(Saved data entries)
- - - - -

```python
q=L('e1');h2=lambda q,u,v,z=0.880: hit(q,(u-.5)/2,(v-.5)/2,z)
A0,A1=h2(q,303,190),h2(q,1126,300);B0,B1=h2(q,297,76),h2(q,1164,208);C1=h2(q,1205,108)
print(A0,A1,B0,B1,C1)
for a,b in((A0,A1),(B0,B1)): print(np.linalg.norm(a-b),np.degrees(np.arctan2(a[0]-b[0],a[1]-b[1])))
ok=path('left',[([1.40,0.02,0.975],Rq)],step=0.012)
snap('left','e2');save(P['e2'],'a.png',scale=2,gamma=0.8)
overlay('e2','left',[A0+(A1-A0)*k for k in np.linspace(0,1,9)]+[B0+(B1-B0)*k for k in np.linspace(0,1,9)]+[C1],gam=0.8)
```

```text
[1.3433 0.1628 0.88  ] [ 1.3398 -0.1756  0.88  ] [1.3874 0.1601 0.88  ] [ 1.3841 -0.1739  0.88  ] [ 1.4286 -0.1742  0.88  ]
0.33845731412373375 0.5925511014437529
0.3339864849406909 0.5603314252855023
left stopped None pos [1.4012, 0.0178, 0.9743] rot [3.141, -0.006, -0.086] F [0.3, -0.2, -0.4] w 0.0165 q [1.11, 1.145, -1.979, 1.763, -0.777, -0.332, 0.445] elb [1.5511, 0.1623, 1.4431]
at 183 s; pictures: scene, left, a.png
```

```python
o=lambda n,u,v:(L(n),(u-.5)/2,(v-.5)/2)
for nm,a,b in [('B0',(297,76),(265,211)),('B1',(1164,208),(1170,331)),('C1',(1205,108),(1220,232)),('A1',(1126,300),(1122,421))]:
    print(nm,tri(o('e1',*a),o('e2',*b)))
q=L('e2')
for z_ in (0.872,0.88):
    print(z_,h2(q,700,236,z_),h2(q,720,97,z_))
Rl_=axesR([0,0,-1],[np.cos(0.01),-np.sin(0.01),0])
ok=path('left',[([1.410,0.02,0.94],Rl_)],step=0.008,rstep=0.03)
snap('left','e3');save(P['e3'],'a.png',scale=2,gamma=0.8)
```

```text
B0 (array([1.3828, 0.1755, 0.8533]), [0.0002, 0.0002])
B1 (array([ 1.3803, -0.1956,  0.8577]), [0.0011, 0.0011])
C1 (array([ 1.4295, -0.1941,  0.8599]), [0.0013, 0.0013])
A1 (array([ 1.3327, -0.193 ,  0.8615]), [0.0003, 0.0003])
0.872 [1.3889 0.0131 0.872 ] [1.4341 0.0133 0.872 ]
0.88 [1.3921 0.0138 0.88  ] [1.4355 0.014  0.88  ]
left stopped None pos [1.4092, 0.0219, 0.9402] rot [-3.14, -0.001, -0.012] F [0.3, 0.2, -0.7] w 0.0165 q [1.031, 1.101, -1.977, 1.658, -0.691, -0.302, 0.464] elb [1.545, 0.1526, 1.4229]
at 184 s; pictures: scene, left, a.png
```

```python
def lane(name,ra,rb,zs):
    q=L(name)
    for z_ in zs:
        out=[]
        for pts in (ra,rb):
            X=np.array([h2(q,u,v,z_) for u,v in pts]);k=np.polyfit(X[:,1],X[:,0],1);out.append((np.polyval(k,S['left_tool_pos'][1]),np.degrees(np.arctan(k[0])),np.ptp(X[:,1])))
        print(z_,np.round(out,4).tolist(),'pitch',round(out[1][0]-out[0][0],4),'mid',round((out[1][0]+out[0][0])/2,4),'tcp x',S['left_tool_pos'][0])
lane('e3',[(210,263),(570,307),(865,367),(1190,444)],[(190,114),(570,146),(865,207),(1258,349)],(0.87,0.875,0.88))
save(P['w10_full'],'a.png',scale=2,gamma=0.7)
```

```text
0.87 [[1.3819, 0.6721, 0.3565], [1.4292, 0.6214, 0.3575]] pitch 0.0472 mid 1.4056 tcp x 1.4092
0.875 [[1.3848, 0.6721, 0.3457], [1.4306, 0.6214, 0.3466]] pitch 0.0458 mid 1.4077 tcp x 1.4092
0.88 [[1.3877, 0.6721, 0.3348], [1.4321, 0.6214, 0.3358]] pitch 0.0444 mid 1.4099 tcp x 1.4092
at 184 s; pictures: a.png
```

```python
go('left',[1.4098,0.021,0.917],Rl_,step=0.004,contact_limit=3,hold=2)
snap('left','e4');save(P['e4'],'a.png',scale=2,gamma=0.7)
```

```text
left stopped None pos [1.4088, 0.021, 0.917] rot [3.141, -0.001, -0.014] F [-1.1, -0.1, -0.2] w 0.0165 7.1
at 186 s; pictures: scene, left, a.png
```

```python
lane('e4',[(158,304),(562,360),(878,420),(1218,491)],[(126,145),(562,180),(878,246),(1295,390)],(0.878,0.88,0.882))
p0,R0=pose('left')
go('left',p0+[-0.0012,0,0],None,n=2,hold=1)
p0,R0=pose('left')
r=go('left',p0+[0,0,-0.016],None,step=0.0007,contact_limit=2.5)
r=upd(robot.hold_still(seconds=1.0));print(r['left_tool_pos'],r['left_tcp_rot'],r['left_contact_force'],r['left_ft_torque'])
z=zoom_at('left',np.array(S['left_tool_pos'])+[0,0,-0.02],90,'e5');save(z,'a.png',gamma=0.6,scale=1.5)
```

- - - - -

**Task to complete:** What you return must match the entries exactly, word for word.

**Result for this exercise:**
```python
q=L('e1');h2=lambda q,u,v,z=0.880: hit(q,(u-.5)/2,(v-.5)/2,z)
A0,A1=h2(q,303,190),h2(q,1126,300);B0,B1=h2(q,297,76),h2(q,1164,208);C1=h2(q,1205,108)
print(A0,A1,B0,B1,C1)
for a,b in((A0,A1),(B0,B1)): print(np.linalg.norm(a-b),np.degrees(np.arctan2(a[0]-b[0],a[1]-b[1])))
ok=path('left',[([1.40,0.02,0.975],Rq)],step=0.012)
snap('left','e2');save(P['e2'],'a.png',scale=2,gamma=0.8)
overlay('e2','left',[A0+(A1-A0)*k for k in np.linspace(0,1,9)]+[B0+(B1-B0)*k for k in np.linspace(0,1,9)]+[C1],gam=0.8)
```

```text
[1.3433 0.1628 0.88  ] [ 1.3398 -0.1756  0.88  ] [1.3874 0.1601 0.88  ] [ 1.3841 -0.1739  0.88  ] [ 1.4286 -0.1742  0.88  ]
0.33845731412373375 0.5925511014437529
0.3339864849406909 0.5603314252855023
left stopped None pos [1.4012, 0.0178, 0.9743] rot [3.141, -0.006, -0.086] F [0.3, -0.2, -0.4] w 0.0165 q [1.11, 1.145, -1.979, 1.763, -0.777, -0.332, 0.445] elb [1.5511, 0.1623, 1.4431]
at 183 s; pictures: scene, left, a.png
```

```python
o=lambda n,u,v:(L(n),(u-.5)/2,(v-.5)/2)
for nm,a,b in [('B0',(297,76),(265,211)),('B1',(1164,208),(1170,331)),('C1',(1205,108),(1220,232)),('A1',(1126,300),(1122,421))]:
    print(nm,tri(o('e1',*a),o('e2',*b)))
q=L('e2')
for z_ in (0.872,0.88):
    print(z_,h2(q,700,236,z_),h2(q,720,97,z_))
Rl_=axesR([0,0,-1],[np.cos(0.01),-np.sin(0.01),0])
ok=path('left',[([1.410,0.02,0.94],Rl_)],step=0.008,rstep=0.03)
snap('left','e3');save(P['e3'],'a.png',scale=2,gamma=0.8)
```

```text
B0 (array([1.3828, 0.1755, 0.8533]), [0.0002, 0.0002])
B1 (array([ 1.3803, -0.1956,  0.8577]), [0.0011, 0.0011])
C1 (array([ 1.4295, -0.1941,  0.8599]), [0.0013, 0.0013])
A1 (array([ 1.3327, -0.193 ,  0.8615]), [0.0003, 0.0003])
0.872 [1.3889 0.0131 0.872 ] [1.4341 0.0133 0.872 ]
0.88 [1.3921 0.0138 0.88  ] [1.4355 0.014  0.88  ]
left stopped None pos [1.4092, 0.0219, 0.9402] rot [-3.14, -0.001, -0.012] F [0.3, 0.2, -0.7] w 0.0165 q [1.031, 1.101, -1.977, 1.658, -0.691, -0.302, 0.464] elb [1.545, 0.1526, 1.4229]
at 184 s; pictures: scene, left, a.png
```

```python
def lane(name,ra,rb,zs):
    q=L(name)
    for z_ in zs:
        out=[]
        for pts in (ra,rb):
            X=np.array([h2(q,u,v,z_) for u,v in pts]);k=np.polyfit(X[:,1],X[:,0],1);out.append((np.polyval(k,S['left_tool_pos'][1]),np.degrees(np.arctan(k[0])),np.ptp(X[:,1])))
        print(z_,np.round(out,4).tolist(),'pitch',round(out[1][0]-out[0][0],4),'mid',round((out[1][0]+out[0][0])/2,4),'tcp x',S['left_tool_pos'][0])
lane('e3',[(210,263),(570,307),(865,367),(1190,444)],[(190,114),(570,146),(865,207),(1258,349)],(0.87,0.875,0.88))
save(P['w10_full'],'a.png',scale=2,gamma=0.7)
```

```text
0.87 [[1.3819, 0.6721, 0.3565], [1.4292, 0.6214, 0.3575]] pitch 0.0472 mid 1.4056 tcp x 1.4092
0.875 [[1.3848, 0.6721, 0.3457], [1.4306, 0.6214, 0.3466]] pitch 0.0458 mid 1.4077 tcp x 1.4092
0.88 [[1.3877, 0.6721, 0.3348], [1.4321, 0.6214, 0.3358]] pitch 0.0444 mid 1.4099 tcp x 1.4092
at 184 s; pictures: a.png
```

```python
go('left',[1.4098,0.021,0.917],Rl_,step=0.004,contact_limit=3,hold=2)
snap('left','e4');save(P['e4'],'a.png',scale=2,gamma=0.7)
```

```text
left stopped None pos [1.4088, 0.021, 0.917] rot [3.141, -0.001, -0.014] F [-1.1, -0.1, -0.2] w 0.0165 7.1
at 186 s; pictures: scene, left, a.png
```

```python
lane('e4',[(158,304),(562,360),(878,420),(1218,491)],[(126,145),(562,180),(878,246),(1295,390)],(0.878,0.88,0.882))
p0,R0=pose('left')
go('left',p0+[-0.0012,0,0],None,n=2,hold=1)
p0,R0=pose('left')
r=go('left',p0+[0,0,-0.016],None,step=0.0007,contact_limit=2.5)
r=upd(robot.hold_still(seconds=1.0));print(r['left_tool_pos'],r['left_tcp_rot'],r['left_contact_force'],r['left_ft_torque'])
z=zoom_at('left',np.array(S['left_tool_pos'])+[0,0,-0.02],90,'e5');save(z,'a.png',gamma=0.6,scale=1.5)
```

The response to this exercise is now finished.